L’Homme est-il bon ou mauvais pour vouloir la guerre ? Et puis d’abord: pourquoi la guerre ? Ces questions ont toutes un jour traversé notre esprit.

Valérie Piette et Thomas Berns, respectivement historienne et philosophe politique en Faculté de Philosophie et Sciences sociales, nous éclairent sur la violence par une enquête sur la nature de l'Homme et son rapport au monde.

L’homme est-il naturellement enclin à faire la guerre ?

Valérie Piette

Je ne pense pas que la nature humaine ait quelque chose à faire là-dedans, mais bien que c’est le résultat de facteurs historiques. La guerre fait partie de nos sociétés depuis la nuit des temps : aller chercher chez l’autre ce que nous n’avons pas, défendre un territoire, ça a toujours existé.

Thomas Berns

Personnellement, je raisonne rarement en termes de nature humaine. Je crois plus intéressant le questionnement sur les manières et processus par lesquels se construisent des subjectivités politiques et individuelles.

La question de la nature humaine est scientifiquement “inintéressante”. Même résolue, elle mène à d’autres questions. Si l’Homme est naturellement bon/mauvais, comment expliquer que certains individus expriment cette nature et d’autres pas ? Nous ne comprenons toujours pas comment certains hommes font la guerre et d’autres la condamnent... Au bout du compte, le questionnement sur les conditions historiques par lesquelles se construisent la paix et la guerre est inévitable pour comprendre ce qui pousse les individus à vouloir user de la violence.

Le “processus de subjectivation” est plus pertinent comme objet d’étude. Ni la paix, ni la guerre ne devraient être perçues de manière naturelle.

Le “choix méthodologique" du professeur Berns encourage “le questionnement des conditions (en philosophie) ou des causes (historiques) par lesquelles se construisent la paix et la guerre”

Les intérêts: source de conflits ?

Thomas Berns

Il faut penser une nature humaine qui serait naturellement conflictuelle pour construire une légitimité de l'État. Autrement dit, pour donner du poids à l'État, il faut justifier la nature de la guerre. C’est ce que relate la pensée hobbesienne sur l’Etat et la légitimité politique.
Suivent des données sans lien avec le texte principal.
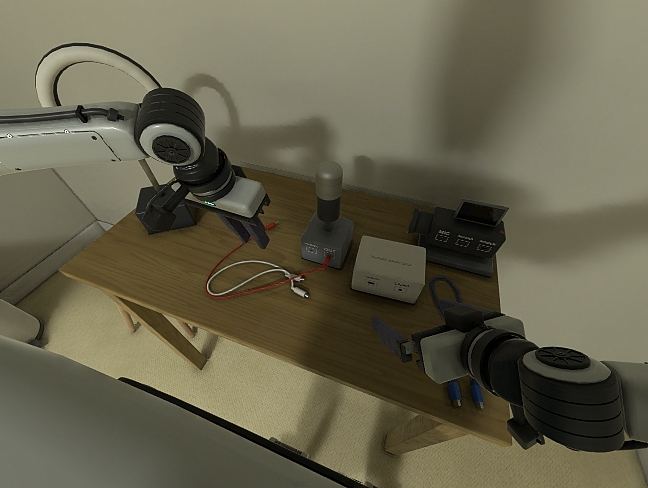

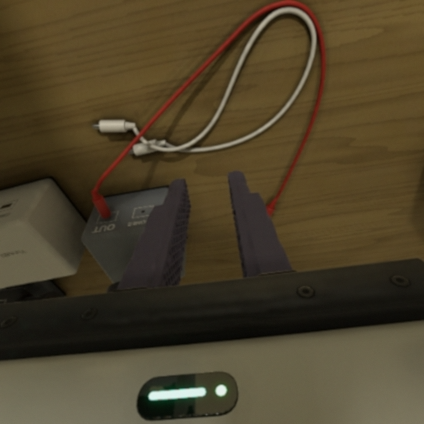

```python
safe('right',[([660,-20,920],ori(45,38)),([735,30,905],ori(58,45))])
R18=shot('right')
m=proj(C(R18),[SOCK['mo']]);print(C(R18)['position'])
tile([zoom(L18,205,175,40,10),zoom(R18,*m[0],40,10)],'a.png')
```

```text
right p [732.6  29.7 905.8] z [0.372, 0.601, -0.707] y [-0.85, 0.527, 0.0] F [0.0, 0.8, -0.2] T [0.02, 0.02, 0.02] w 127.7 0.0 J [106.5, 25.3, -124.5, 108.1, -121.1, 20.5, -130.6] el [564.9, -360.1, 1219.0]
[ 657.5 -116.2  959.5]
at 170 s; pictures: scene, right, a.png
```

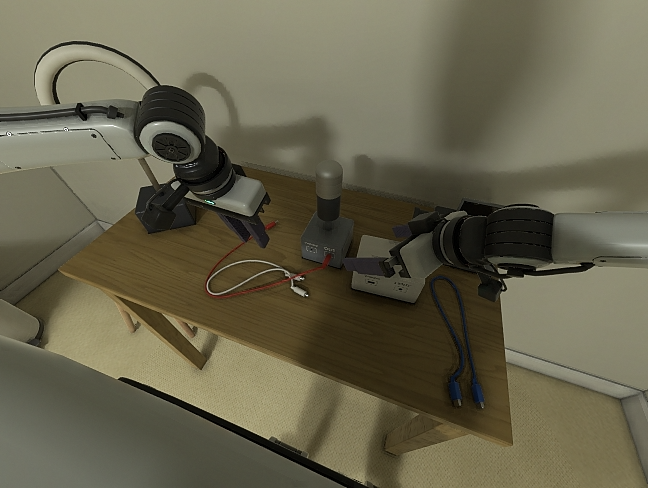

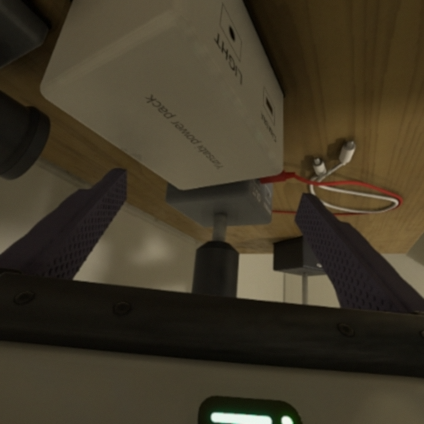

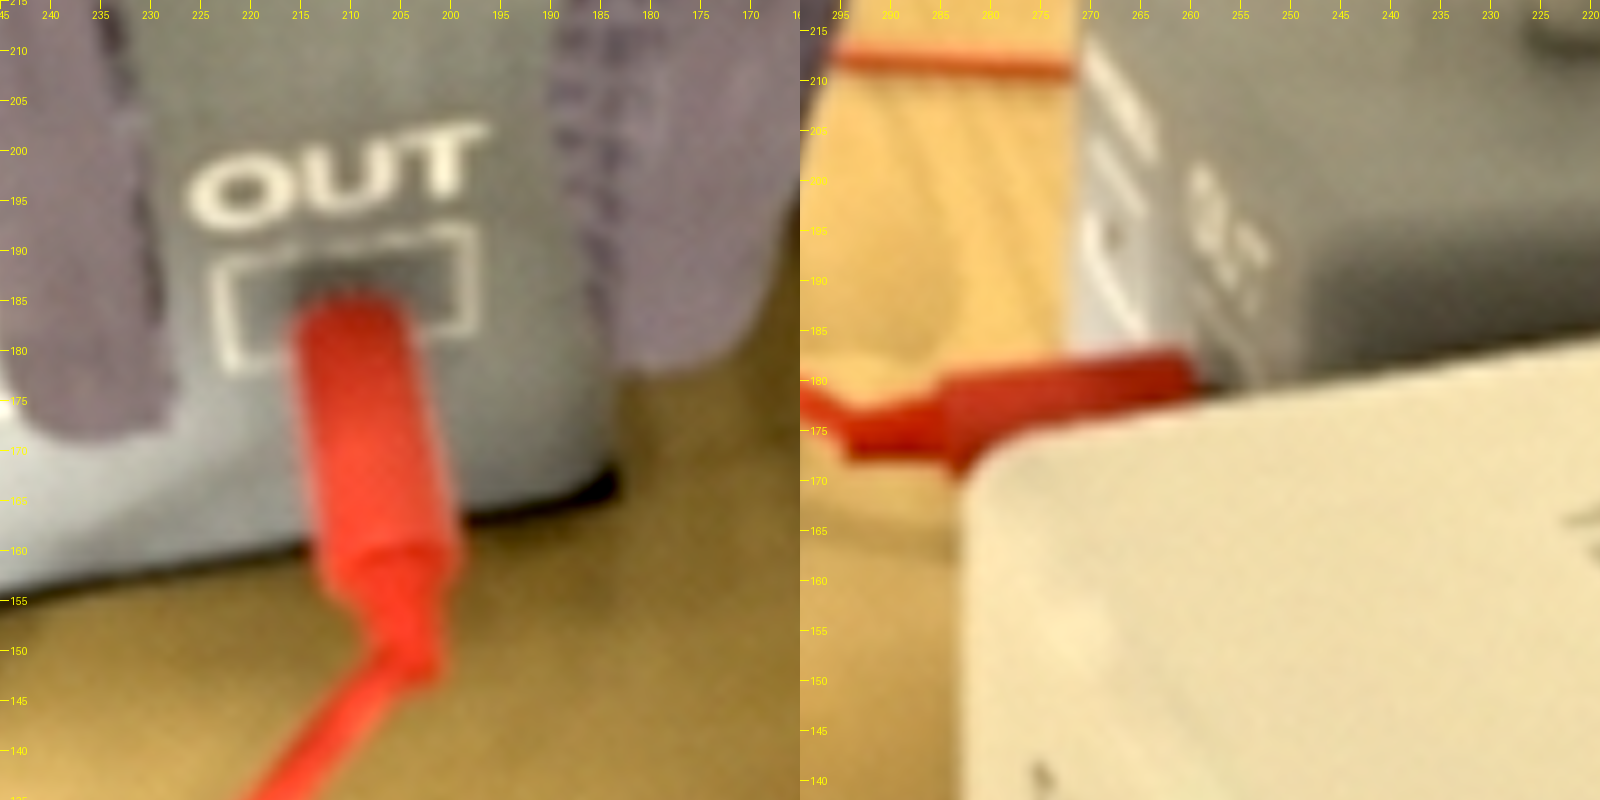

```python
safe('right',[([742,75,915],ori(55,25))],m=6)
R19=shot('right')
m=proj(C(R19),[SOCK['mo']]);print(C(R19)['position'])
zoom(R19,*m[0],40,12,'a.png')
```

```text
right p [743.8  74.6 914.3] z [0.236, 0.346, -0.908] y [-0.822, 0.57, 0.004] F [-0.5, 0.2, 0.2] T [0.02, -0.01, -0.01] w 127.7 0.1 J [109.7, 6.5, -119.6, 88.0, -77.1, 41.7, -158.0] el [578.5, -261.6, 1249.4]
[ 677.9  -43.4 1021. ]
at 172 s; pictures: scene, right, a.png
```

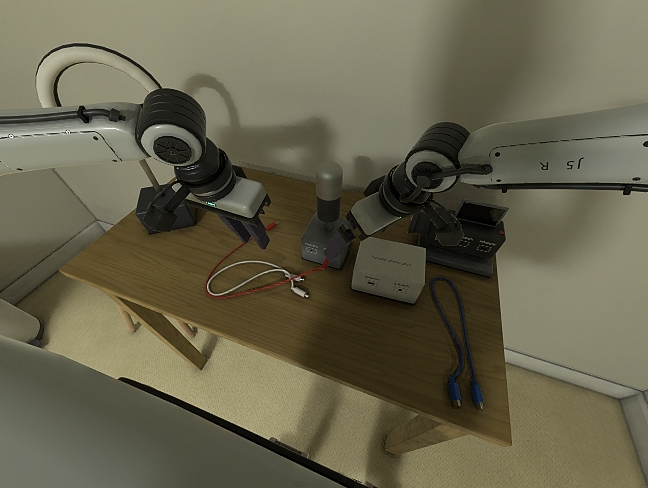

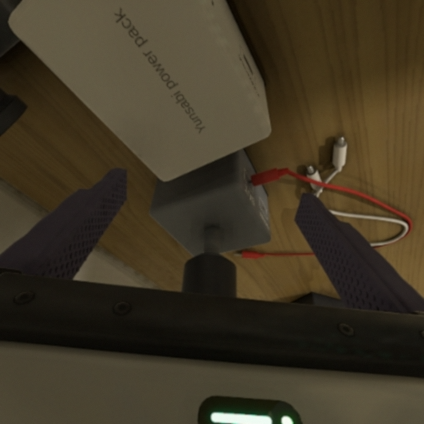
L'intérêt peut causer la guerre, mais également apaiser les instincts guerriers comme le prouve le libéralisme. Cette théorie du marché démontre que, hors des institutions, l'humain peut être pacifique. Certaines formes d’intérêts peuvent donc nourrir la fabrication d’une paix.

Valérie Piette

Derrière certains actes d’apparence progressiste - qu’on penserait donc plus enclins à la paix - peuvent se cacher des raisons bien plus cyniques.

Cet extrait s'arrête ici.